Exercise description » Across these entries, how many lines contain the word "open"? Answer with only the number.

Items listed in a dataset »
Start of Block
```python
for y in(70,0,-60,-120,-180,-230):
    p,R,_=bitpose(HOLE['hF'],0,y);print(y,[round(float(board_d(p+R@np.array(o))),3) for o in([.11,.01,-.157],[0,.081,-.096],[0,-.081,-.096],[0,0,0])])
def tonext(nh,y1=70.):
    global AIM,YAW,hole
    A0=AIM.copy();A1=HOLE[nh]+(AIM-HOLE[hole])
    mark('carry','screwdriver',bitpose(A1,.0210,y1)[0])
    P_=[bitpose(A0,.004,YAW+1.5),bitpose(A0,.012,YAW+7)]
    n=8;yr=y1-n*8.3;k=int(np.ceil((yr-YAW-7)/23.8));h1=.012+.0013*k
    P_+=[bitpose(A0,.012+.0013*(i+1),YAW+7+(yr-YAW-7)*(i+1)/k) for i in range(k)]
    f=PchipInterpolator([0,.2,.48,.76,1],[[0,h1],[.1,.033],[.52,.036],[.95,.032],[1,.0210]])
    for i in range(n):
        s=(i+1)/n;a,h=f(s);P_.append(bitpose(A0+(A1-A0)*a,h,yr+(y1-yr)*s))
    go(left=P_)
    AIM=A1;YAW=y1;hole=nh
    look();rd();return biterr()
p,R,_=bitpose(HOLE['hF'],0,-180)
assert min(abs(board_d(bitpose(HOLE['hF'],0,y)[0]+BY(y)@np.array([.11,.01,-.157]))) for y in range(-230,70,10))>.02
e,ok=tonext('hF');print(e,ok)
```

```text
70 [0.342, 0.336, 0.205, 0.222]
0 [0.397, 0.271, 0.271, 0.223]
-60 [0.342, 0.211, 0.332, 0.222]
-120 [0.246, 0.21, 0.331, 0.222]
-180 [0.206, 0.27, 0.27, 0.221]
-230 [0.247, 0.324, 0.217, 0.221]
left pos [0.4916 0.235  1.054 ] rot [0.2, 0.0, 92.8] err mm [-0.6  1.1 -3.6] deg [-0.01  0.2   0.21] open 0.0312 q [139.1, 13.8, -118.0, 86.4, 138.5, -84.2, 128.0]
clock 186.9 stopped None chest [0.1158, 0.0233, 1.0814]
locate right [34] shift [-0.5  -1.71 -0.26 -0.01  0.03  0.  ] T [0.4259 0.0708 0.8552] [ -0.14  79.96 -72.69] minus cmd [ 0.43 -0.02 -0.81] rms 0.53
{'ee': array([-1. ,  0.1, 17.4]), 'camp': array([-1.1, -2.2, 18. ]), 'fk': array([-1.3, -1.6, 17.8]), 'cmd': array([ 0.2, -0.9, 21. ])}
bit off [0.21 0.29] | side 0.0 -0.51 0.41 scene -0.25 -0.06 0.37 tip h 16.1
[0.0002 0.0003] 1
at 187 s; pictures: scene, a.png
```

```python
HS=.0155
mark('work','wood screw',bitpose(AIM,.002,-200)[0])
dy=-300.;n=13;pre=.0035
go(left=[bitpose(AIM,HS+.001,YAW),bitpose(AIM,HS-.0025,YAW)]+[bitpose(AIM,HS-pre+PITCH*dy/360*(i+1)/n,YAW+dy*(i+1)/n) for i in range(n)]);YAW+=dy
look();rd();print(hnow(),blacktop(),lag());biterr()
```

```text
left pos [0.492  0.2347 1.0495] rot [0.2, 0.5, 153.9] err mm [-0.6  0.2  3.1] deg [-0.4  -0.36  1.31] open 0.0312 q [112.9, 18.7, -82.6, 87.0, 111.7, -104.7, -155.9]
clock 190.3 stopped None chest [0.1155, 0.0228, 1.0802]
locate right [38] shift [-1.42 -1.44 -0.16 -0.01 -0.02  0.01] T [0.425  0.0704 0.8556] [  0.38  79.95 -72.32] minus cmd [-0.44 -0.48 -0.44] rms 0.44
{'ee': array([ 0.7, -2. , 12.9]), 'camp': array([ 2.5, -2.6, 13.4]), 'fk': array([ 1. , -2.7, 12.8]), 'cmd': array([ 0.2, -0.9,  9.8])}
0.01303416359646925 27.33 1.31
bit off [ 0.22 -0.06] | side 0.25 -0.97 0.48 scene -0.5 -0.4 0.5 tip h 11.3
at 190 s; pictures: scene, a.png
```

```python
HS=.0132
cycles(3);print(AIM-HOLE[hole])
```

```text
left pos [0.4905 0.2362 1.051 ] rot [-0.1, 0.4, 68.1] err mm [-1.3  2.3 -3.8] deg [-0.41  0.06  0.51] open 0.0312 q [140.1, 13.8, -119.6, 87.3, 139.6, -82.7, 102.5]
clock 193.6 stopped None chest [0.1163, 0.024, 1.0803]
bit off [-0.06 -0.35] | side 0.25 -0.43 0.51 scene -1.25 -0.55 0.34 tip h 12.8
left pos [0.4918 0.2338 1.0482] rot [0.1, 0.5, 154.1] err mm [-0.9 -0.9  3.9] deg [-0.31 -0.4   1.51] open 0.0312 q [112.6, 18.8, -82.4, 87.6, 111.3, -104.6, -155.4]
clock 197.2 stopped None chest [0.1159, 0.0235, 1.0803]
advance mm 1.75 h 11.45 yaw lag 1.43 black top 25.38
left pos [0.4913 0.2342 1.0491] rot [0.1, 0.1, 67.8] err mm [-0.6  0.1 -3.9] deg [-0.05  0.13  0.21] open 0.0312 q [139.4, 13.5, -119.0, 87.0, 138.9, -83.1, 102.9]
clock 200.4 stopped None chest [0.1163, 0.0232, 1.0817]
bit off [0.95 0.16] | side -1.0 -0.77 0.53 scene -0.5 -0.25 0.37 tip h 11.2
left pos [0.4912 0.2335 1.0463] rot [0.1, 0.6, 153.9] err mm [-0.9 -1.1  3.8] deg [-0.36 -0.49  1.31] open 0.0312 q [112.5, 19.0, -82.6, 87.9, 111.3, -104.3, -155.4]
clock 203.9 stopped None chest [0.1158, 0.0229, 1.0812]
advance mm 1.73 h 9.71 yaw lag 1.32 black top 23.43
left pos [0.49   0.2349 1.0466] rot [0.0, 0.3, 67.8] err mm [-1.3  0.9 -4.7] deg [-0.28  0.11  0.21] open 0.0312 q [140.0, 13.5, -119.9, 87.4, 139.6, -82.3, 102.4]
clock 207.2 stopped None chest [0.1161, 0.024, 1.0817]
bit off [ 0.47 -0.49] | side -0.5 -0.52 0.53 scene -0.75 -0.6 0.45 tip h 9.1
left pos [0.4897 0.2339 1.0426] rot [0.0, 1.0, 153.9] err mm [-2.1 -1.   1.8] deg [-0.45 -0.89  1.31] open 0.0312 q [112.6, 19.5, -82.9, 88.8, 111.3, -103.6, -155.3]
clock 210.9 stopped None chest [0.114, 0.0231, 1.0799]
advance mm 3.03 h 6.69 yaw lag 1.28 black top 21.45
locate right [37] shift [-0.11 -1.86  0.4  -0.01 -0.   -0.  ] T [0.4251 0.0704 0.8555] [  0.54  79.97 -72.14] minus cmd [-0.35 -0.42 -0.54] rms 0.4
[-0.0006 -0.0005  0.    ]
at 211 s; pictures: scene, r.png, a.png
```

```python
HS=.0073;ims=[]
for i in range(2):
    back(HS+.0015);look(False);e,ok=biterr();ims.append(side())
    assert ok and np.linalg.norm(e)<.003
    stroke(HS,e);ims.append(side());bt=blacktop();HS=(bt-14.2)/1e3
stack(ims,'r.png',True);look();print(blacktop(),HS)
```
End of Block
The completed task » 8